Now Ronald Reagan twice received a mandate from the people to exercise the powers of the presidency, but he last received it in November of 1984. This is 2012. His two appointees (who have, in some sense, the votes to swing most close cases one way or the other and almost certainly have that power in the current big health care case) have democratic legitimacy – in the sense of having been appointed by someone elected by the people – that is 28 years out of date.
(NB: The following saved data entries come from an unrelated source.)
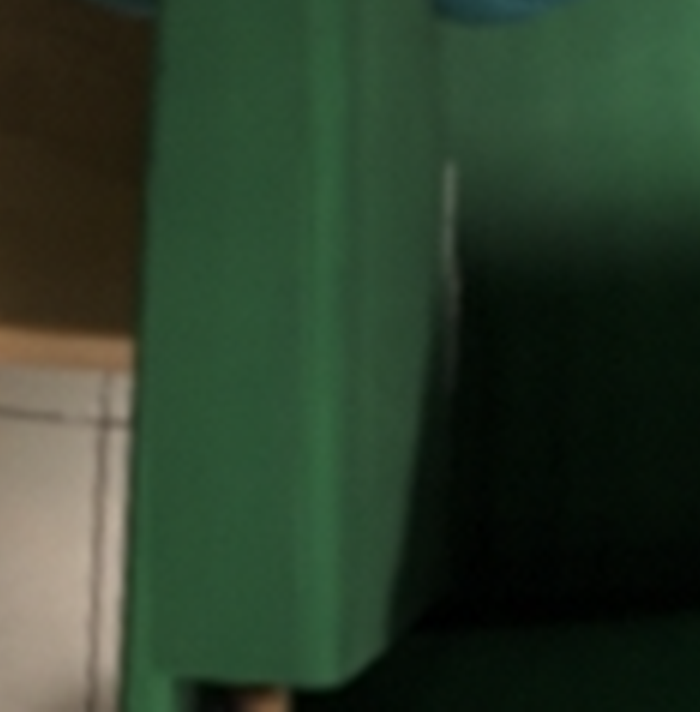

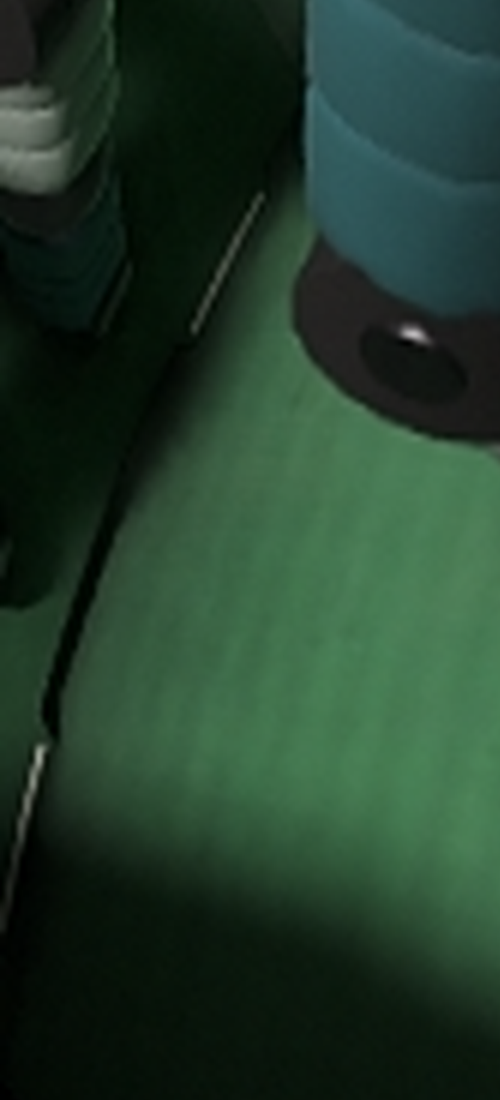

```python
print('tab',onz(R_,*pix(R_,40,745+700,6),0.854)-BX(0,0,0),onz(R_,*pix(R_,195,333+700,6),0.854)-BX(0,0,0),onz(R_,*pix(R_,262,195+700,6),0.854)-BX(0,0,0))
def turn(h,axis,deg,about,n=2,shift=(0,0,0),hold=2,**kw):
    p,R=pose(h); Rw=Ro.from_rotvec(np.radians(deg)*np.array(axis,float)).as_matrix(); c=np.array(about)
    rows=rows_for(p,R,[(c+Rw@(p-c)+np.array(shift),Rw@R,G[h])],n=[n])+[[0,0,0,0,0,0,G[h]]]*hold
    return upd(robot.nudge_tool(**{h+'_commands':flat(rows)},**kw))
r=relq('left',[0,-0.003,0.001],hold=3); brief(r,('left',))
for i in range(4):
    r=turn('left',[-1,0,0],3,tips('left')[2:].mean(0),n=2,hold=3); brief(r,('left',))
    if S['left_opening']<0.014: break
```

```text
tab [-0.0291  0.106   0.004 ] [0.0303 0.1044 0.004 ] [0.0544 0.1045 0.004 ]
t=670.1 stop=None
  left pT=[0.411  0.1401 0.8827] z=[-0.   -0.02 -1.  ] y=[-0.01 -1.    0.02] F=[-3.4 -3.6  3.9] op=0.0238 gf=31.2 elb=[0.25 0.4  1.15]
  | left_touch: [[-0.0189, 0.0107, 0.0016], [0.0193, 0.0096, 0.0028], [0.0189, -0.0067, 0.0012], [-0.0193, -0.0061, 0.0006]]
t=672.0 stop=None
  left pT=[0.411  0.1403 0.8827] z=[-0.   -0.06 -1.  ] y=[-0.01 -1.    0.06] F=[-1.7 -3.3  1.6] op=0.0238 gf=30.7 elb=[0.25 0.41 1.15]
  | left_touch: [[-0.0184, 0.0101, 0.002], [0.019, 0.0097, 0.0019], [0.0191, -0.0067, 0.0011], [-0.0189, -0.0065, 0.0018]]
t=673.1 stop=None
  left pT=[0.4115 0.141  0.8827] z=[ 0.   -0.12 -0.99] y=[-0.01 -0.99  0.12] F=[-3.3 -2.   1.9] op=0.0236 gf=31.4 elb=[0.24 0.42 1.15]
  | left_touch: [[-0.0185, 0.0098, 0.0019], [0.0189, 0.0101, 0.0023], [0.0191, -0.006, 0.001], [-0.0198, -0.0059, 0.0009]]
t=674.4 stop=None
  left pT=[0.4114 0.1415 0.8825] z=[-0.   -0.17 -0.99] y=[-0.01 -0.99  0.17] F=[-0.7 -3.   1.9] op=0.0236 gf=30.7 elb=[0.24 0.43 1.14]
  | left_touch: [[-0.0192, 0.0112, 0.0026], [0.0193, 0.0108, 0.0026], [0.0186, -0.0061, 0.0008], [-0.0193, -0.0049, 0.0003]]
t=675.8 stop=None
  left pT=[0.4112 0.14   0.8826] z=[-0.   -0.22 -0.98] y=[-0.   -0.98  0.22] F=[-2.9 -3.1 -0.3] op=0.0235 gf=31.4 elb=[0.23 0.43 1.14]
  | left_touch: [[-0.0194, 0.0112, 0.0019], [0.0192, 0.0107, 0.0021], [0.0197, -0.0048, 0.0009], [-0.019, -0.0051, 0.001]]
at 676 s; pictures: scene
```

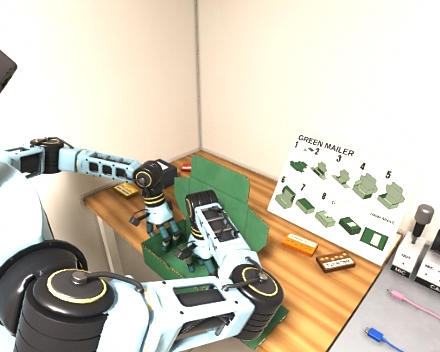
It seems likely that this diatribe/tour-of-the-Constitution will be taken as sour grapes by a liberal who fears that the health care law will be struck down and has decided to vent spleen at the poor old framers. In fact, I had been working on this and other similar diatribes/tours-of-the-Constitution for an occasional series that I hope to produce before Election Day. So I moved it up and here it is.
Proposed change
But, for the record, the idea that the life tenure for Supreme Court justices has become a problem, for some of the reason cited above, is not new and certainly not original to me. Many of those who agree that this is a problem have tended to congregate around a proposal for Supreme Court appointments that would last for 18 years. With nine justices, one would rotate off every two years. Every president would be guaranteed of appointing a couple and the rotation would be freed from the vagaries or death, illness, disgrace or (as in the recent case of Justice David Souter) a justice who had just had a bellyful of Washington.
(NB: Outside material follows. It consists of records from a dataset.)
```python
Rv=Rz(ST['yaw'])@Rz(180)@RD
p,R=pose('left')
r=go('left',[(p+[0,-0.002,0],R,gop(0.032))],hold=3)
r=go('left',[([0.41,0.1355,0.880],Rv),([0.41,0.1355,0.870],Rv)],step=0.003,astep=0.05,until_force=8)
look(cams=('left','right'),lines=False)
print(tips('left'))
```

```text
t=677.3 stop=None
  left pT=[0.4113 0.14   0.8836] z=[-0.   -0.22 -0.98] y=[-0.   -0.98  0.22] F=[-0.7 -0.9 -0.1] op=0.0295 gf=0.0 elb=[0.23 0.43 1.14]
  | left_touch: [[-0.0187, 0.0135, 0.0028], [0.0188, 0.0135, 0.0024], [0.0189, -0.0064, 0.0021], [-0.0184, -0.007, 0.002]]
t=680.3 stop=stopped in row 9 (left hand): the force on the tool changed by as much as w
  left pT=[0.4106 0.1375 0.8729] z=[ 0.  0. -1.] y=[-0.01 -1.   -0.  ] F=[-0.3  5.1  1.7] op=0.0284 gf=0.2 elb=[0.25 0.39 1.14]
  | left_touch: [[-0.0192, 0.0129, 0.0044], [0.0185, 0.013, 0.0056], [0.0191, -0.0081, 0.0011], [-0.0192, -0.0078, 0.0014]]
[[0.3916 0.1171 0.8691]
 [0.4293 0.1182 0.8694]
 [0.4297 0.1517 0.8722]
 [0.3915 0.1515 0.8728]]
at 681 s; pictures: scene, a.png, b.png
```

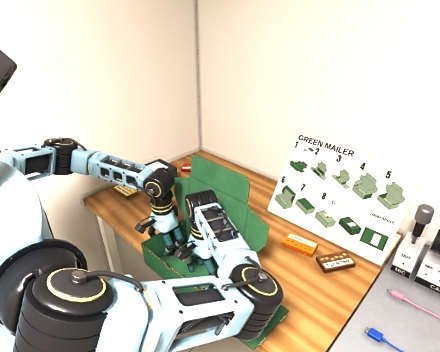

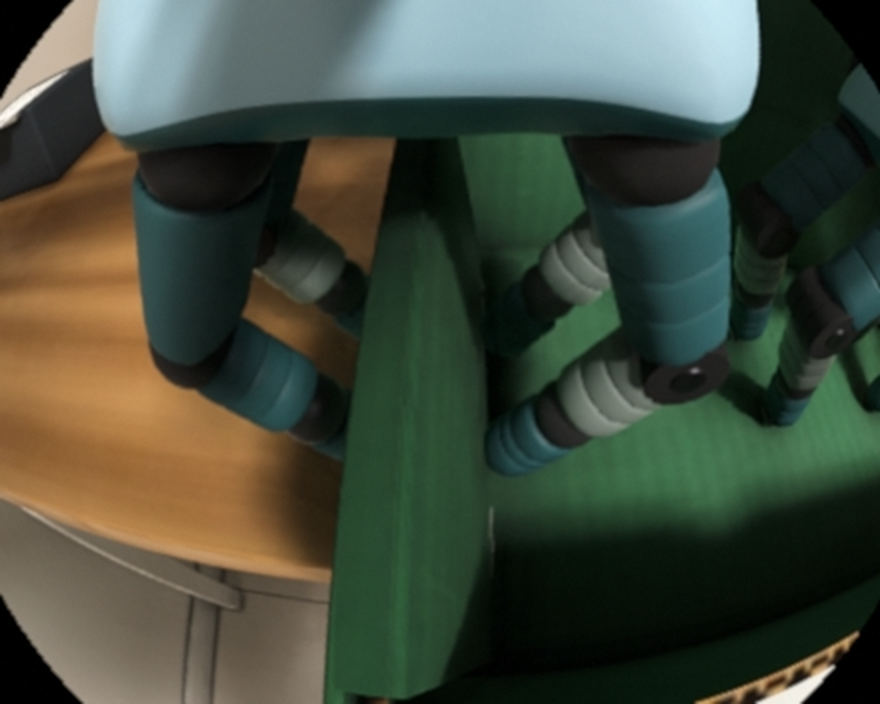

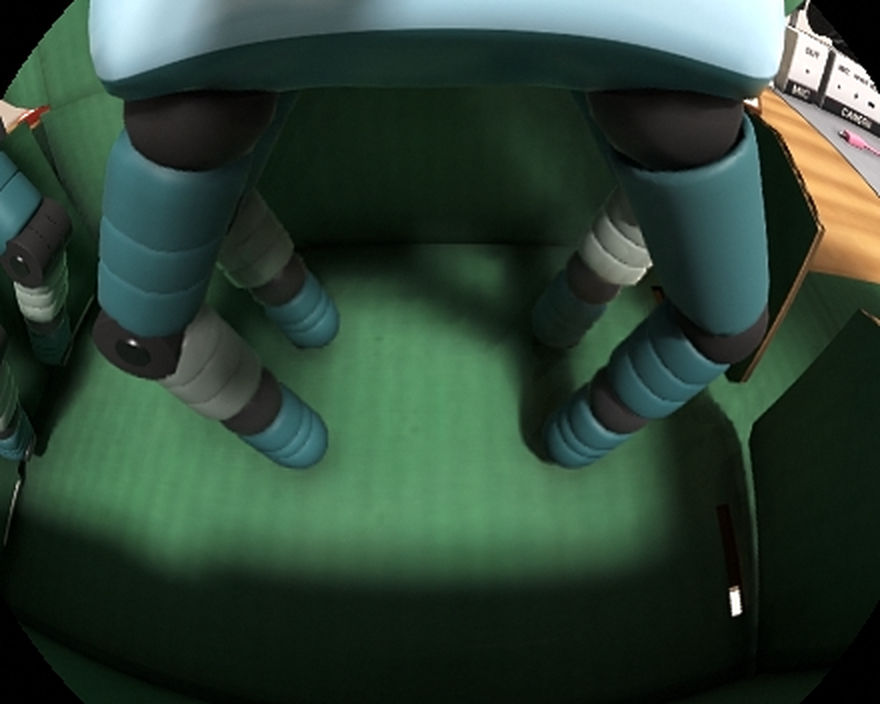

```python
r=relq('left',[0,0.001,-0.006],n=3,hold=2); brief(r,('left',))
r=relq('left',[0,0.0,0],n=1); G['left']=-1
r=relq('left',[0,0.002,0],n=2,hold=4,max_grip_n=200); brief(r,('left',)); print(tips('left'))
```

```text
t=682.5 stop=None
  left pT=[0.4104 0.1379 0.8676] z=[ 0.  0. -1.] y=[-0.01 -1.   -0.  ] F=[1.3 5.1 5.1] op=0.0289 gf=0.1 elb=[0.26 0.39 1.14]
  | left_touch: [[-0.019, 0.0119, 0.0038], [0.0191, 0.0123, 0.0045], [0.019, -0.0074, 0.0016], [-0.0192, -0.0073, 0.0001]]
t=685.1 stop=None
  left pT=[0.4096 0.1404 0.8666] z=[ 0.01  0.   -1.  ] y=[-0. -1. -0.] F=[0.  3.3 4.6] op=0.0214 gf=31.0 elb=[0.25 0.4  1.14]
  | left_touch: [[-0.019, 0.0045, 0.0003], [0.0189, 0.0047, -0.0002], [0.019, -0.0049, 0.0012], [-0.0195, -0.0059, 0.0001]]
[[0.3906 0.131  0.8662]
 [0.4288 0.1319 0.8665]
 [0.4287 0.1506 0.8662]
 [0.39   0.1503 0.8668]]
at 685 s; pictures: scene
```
In an anthology of essays by Constitution scholars about the dumbest things in the Great Charter, Professor L.A. Powe, Jr. of the University of Texas Law School, devoted his chapter to the issue of life tenure. He endorsed the 18-year limit and closed his essay thus:
Eighteen years is long enough to do the job and then do it well and to guarantee independence from the elected branch, while short enough to avoid the unseemly problems that life tenure creates.
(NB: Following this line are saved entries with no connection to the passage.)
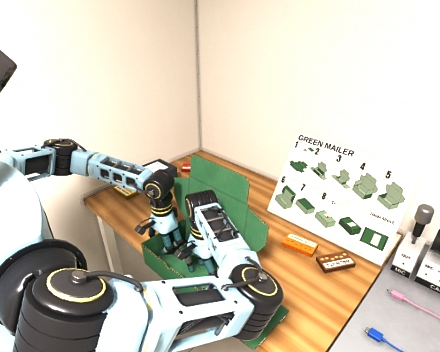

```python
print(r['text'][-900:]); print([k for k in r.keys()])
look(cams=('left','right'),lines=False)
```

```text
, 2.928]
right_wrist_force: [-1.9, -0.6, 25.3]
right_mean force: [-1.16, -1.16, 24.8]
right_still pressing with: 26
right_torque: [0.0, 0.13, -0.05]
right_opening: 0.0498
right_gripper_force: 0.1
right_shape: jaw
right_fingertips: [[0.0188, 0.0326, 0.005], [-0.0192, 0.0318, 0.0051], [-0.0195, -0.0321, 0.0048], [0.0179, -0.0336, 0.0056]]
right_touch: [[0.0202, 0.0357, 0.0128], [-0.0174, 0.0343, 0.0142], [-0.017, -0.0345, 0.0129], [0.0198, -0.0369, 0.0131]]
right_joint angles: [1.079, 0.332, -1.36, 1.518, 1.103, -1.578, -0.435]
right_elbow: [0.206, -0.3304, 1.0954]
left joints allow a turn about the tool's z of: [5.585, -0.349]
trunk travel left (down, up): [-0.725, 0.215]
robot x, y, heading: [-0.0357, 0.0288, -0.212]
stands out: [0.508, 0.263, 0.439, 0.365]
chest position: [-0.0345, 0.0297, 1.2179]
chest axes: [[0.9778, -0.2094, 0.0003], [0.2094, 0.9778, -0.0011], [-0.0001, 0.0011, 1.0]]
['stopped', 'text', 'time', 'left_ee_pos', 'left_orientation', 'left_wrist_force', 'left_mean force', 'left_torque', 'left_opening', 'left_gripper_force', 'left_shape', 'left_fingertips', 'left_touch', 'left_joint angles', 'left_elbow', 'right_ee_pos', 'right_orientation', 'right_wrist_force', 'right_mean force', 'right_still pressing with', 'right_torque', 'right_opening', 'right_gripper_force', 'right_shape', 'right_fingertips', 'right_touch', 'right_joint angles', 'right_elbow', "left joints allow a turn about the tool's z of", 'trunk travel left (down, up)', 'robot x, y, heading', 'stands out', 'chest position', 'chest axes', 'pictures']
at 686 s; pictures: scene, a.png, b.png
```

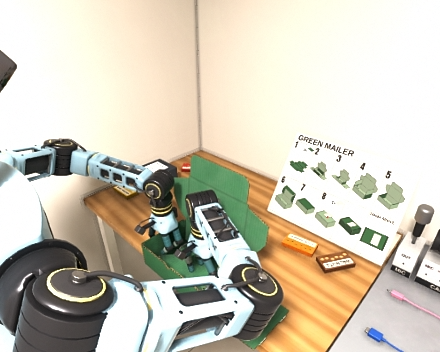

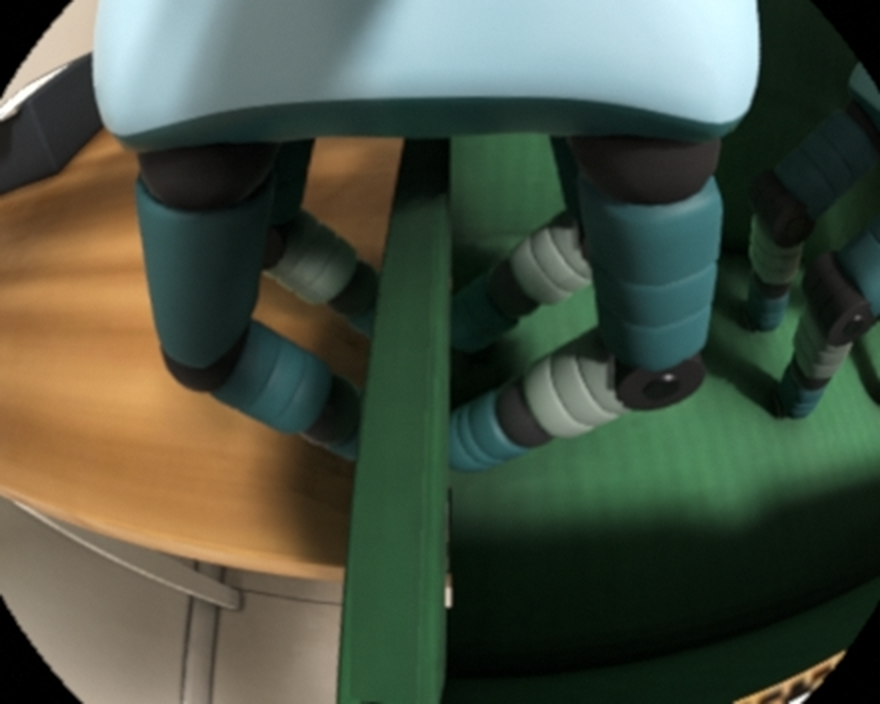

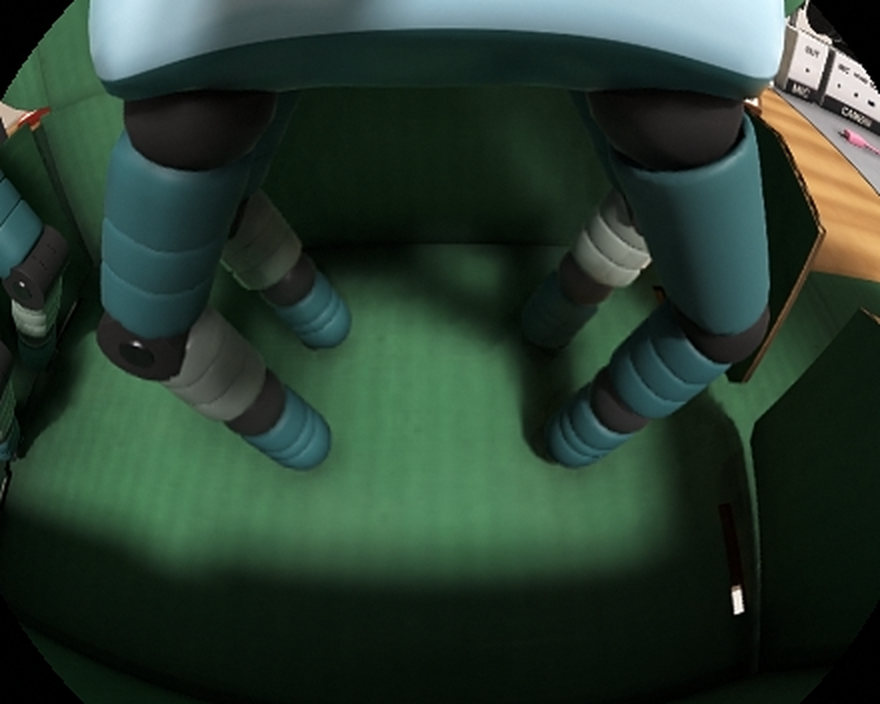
(Powe, by the way, clerked for Justice Douglas, who stayed on the court until after he was incontinent and wheelchair bound.)
Stuart Taylor, Jr., the veteran Supreme Court reporter, listed the case against life tenure in this short, lively Atlantic piece, which includes wonderful data on how much longer and older recent justices are staying on the court, compared to the historical record. In case you don’t click through, here are the bullet items on his list of the “subtle but serious” problems associated with the lifetime appointment of justice:
Decrepitude, Intellectual autopilot, Hubristic complacency, Unaccountability, Randomness, Uglier confirmation battles, Eroded legitimacy, Diminished productivity.